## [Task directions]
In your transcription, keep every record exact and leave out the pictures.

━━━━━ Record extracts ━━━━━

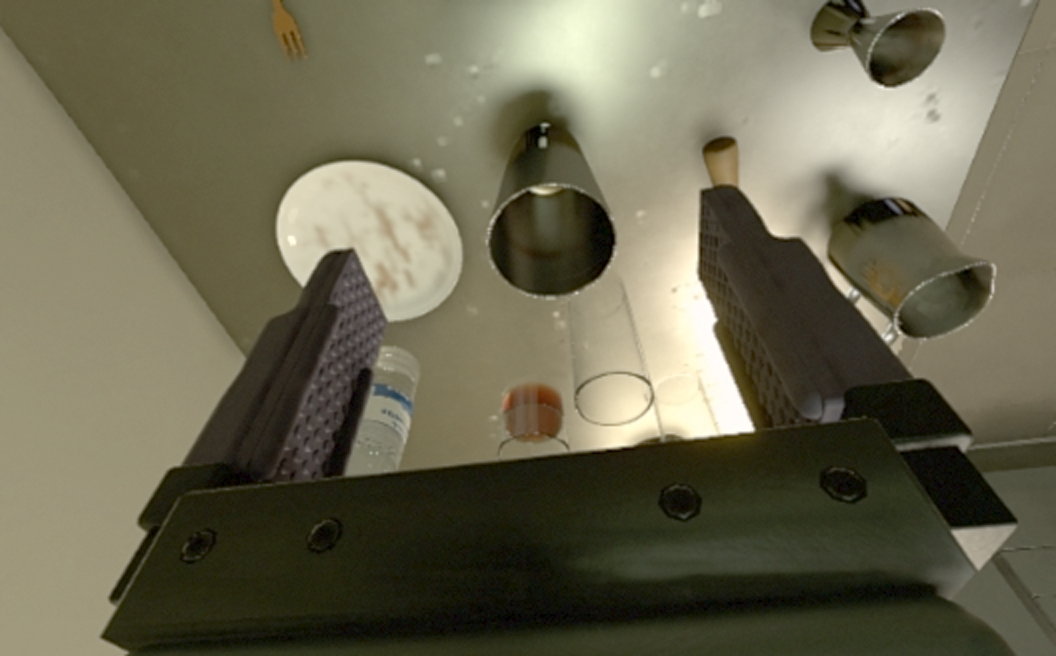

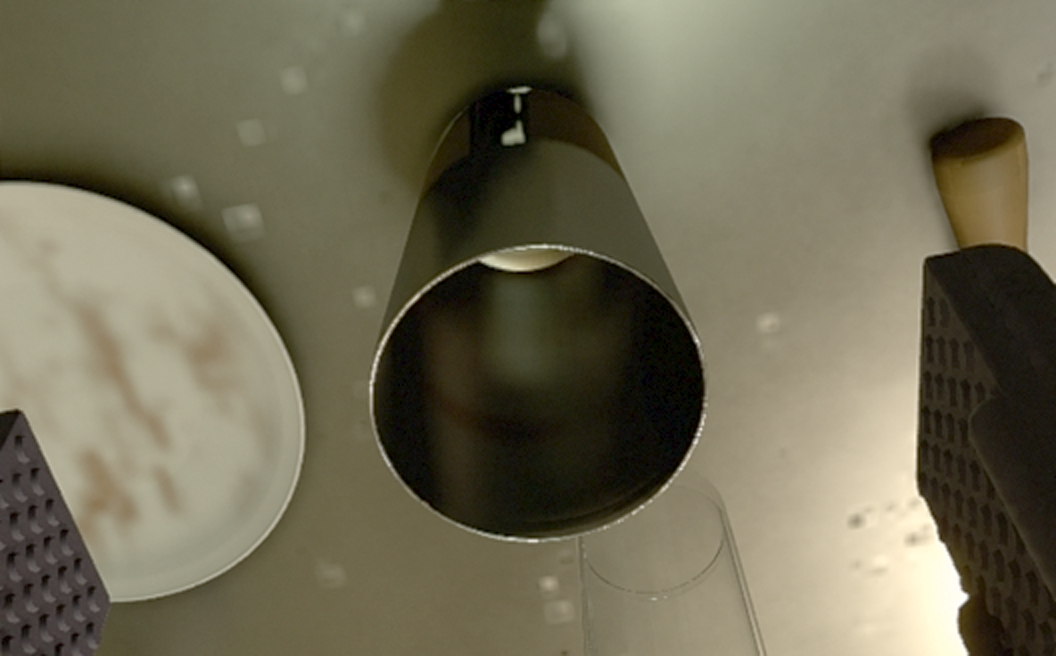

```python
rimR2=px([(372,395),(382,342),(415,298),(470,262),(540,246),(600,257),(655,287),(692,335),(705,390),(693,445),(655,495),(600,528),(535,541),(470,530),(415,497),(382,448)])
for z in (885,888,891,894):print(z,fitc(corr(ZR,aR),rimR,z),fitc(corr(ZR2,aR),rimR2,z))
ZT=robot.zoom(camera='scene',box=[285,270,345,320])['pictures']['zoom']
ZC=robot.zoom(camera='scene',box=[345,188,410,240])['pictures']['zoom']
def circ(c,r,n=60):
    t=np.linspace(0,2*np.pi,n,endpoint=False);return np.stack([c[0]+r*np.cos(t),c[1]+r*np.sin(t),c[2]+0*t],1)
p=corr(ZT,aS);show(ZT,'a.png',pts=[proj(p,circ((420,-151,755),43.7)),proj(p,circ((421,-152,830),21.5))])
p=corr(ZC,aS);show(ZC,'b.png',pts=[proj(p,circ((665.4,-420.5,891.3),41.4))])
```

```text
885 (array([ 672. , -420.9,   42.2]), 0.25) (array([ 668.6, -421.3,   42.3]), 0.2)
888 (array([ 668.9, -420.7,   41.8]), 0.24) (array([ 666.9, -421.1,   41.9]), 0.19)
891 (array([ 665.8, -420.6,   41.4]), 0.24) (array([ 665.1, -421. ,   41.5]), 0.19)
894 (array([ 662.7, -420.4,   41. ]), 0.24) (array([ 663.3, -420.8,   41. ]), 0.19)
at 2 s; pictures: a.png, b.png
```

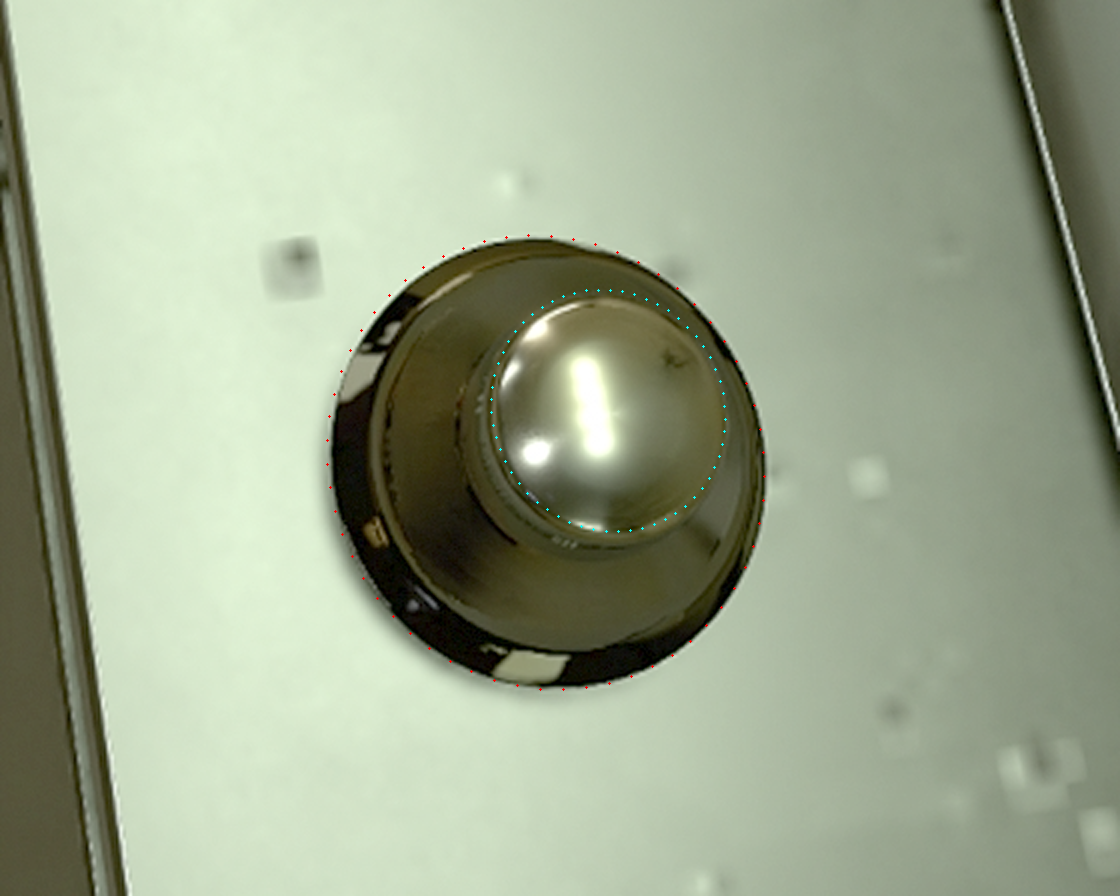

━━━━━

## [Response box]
```python
rimR2=px([(372,395),(382,342),(415,298),(470,262),(540,246),(600,257),(655,287),(692,335),(705,390),(693,445),(655,495),(600,528),(535,541),(470,530),(415,497),(382,448)])
for z in (885,888,891,894):print(z,fitc(corr(ZR,aR),rimR,z),fitc(corr(ZR2,aR),rimR2,z))
ZT=robot.zoom(camera='scene',box=[285,270,345,320])['pictures']['zoom']
ZC=robot.zoom(camera='scene',box=[345,188,410,240])['pictures']['zoom']
def circ(c,r,n=60):
    t=np.linspace(0,2*np.pi,n,endpoint=False);return np.stack([c[0]+r*np.cos(t),c[1]+r*np.sin(t),c[2]+0*t],1)
p=corr(ZT,aS);show(ZT,'a.png',pts=[proj(p,circ((420,-151,755),43.7)),proj(p,circ((421,-152,830),21.5))])
p=corr(ZC,aS);show(ZC,'b.png',pts=[proj(p,circ((665.4,-420.5,891.3),41.4))])
```

```text
885 (array([ 672. , -420.9,   42.2]), 0.25) (array([ 668.6, -421.3,   42.3]), 0.2)
888 (array([ 668.9, -420.7,   41.8]), 0.24) (array([ 666.9, -421.1,   41.9]), 0.19)
891 (array([ 665.8, -420.6,   41.4]), 0.24) (array([ 665.1, -421. ,   41.5]), 0.19)
894 (array([ 662.7, -420.4,   41. ]), 0.24) (array([ 663.3, -420.8,   41. ]), 0.19)
at 2 s; pictures: a.png, b.png
```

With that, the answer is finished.